During the years of the Šamaš‐šumu‐ukin rebellion in Babylon, which lasted from 652 to 648 BCE, Qedarite troops sent by U’aite (U’aiṯe‘) son of Birdada supported Assurbanipal’s faithless brother. They were led by the aforementioned Abiyate (whom the treaty had not prevented from almost immediate defection) and his brother Ayam(m)u. All these men remained at large for quite some time. It was only after he had defeated both Babylon and Elam, probably in 645, that Assurbanipal was finally able to take his revenge against them, by initiating a second phase of campaigning in Arab territories. After various battles in a region that stretched from Palmyra to al‐Laǧā south of Damascus, Abiyate, Ayam(m)u, U’aite, and eventually also Natnu of Nabayatu were captured and brought to Nineveh. U’aite, like other Arab rulers before him, was brutally tortured and exposed to the public in the gate that led to the citadel of Nineveh, while Ayam(m)u was flayed. Assurbanipal considered his battles against the Arabs important enough to celebrate them in a long letter to the god Assur (Borger 1996: 76–82, with earlier literature) and to represent them on bas‐reliefs in his palaces in Nineveh (see, e.g., SAA 1, p. 68; SAA 2, p. 69).
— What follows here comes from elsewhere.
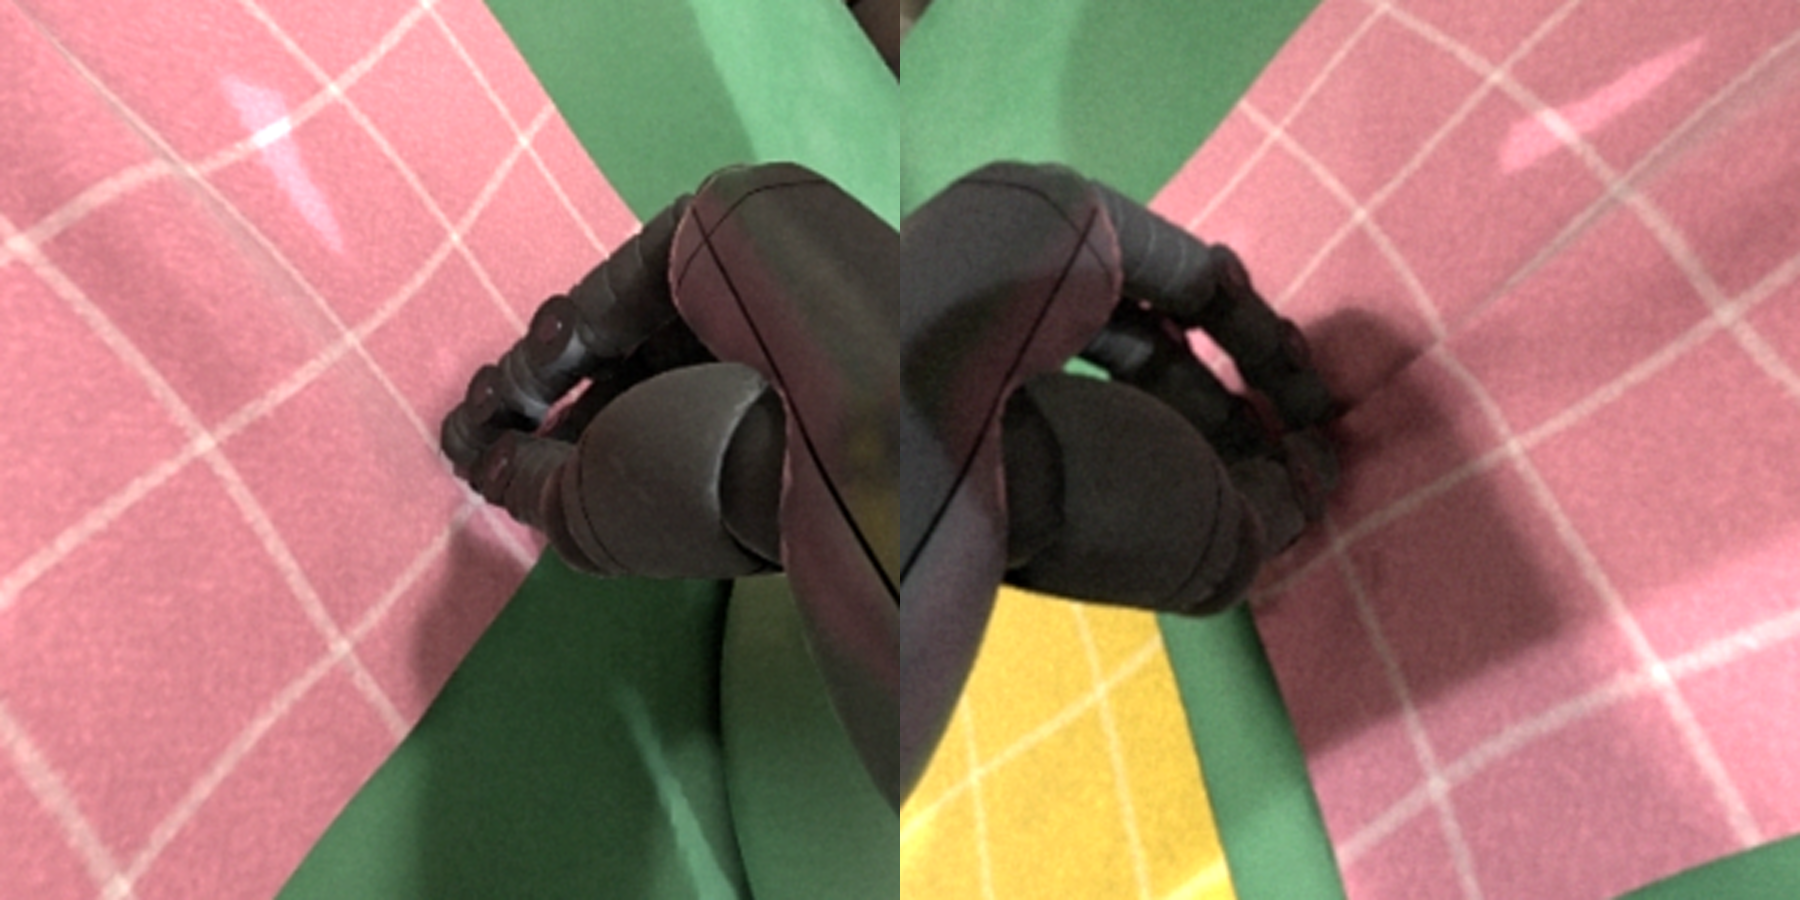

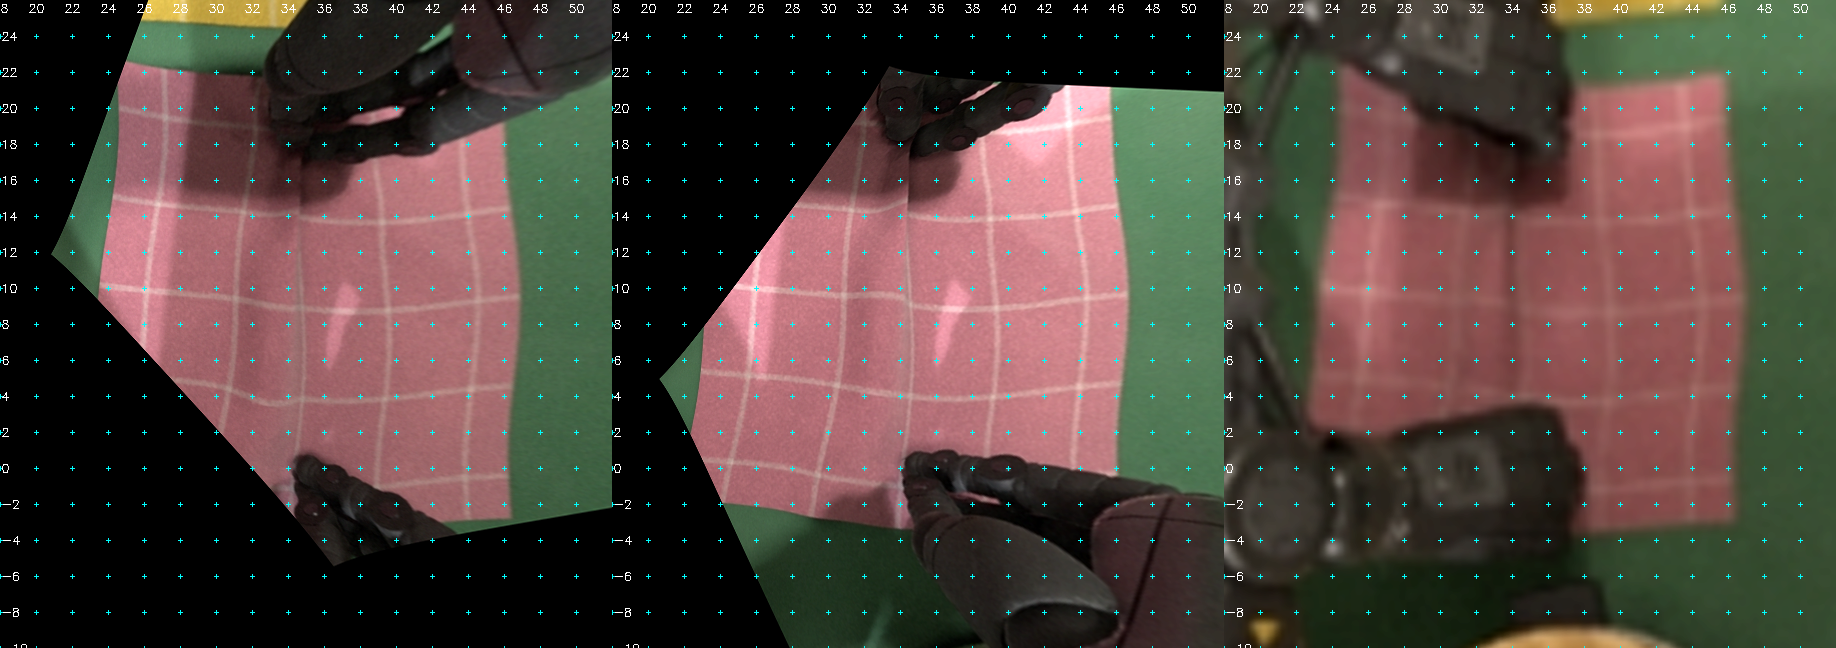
Due to an increasing paucity of sources, we do not know what happened in the Arab territories in southwestern Syria and northern Arabia in the aftermath of the “second phase” of Assurbanipal’s Arab campaigns. In all likelihood, they slipped away from Assyrian domination almost immediately. In contrast to the Babylonian king Nabonidus, who, roughly one century later, resided for ten years in the oasis town of Tema, Assurbanipal never controlled the region over an extended period of time.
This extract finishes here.